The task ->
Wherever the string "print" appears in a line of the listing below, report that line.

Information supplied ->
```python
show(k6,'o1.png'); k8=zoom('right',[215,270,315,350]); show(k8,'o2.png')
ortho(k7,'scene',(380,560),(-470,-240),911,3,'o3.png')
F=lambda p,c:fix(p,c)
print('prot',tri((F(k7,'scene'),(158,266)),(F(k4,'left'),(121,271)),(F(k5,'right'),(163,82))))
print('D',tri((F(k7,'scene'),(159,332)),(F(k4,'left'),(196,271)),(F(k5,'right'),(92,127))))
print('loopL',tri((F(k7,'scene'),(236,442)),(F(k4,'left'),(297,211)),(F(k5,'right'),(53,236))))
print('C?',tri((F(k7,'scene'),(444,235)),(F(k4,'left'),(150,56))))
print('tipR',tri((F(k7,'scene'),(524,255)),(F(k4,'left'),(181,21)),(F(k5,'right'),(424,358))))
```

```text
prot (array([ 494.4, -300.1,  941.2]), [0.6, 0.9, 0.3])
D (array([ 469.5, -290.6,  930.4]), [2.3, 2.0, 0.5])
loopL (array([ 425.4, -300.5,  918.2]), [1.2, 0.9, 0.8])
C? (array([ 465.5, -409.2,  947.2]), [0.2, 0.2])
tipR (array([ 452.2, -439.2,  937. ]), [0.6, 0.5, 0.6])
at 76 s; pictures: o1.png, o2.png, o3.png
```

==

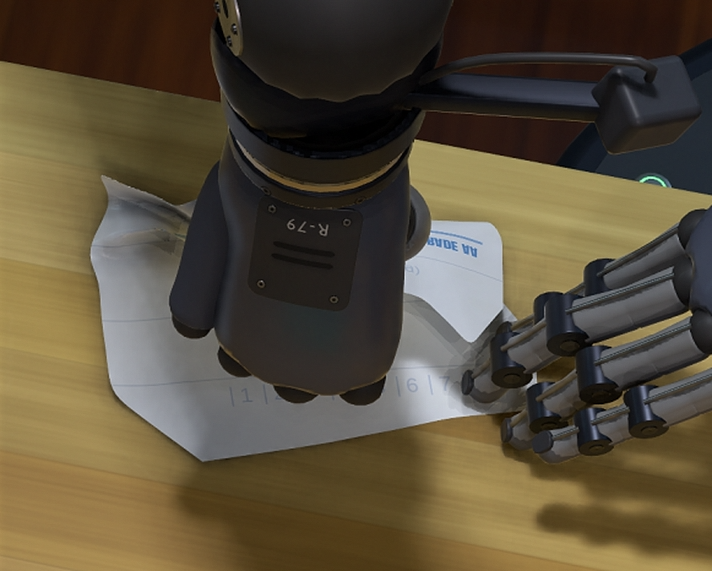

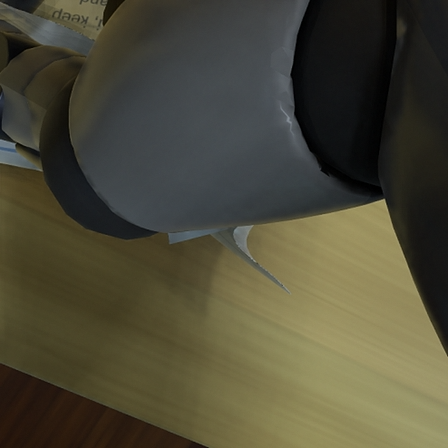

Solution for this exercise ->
print('prot',tri((F(k7,'scene'),(158,266)),(F(k4,'left'),(121,271)),(F(k5,'right'),(163,82))))
print('D',tri((F(k7,'scene'),(159,332)),(F(k4,'left'),(196,271)),(F(k5,'right'),(92,127))))
print('loopL',tri((F(k7,'scene'),(236,442)),(F(k4,'left'),(297,211)),(F(k5,'right'),(53,236))))
print('C?',tri((F(k7,'scene'),(444,235)),(F(k4,'left'),(150,56))))
print('tipR',tri((F(k7,'scene'),(524,255)),(F(k4,'left'),(181,21)),(F(k5,'right'),(424,358))))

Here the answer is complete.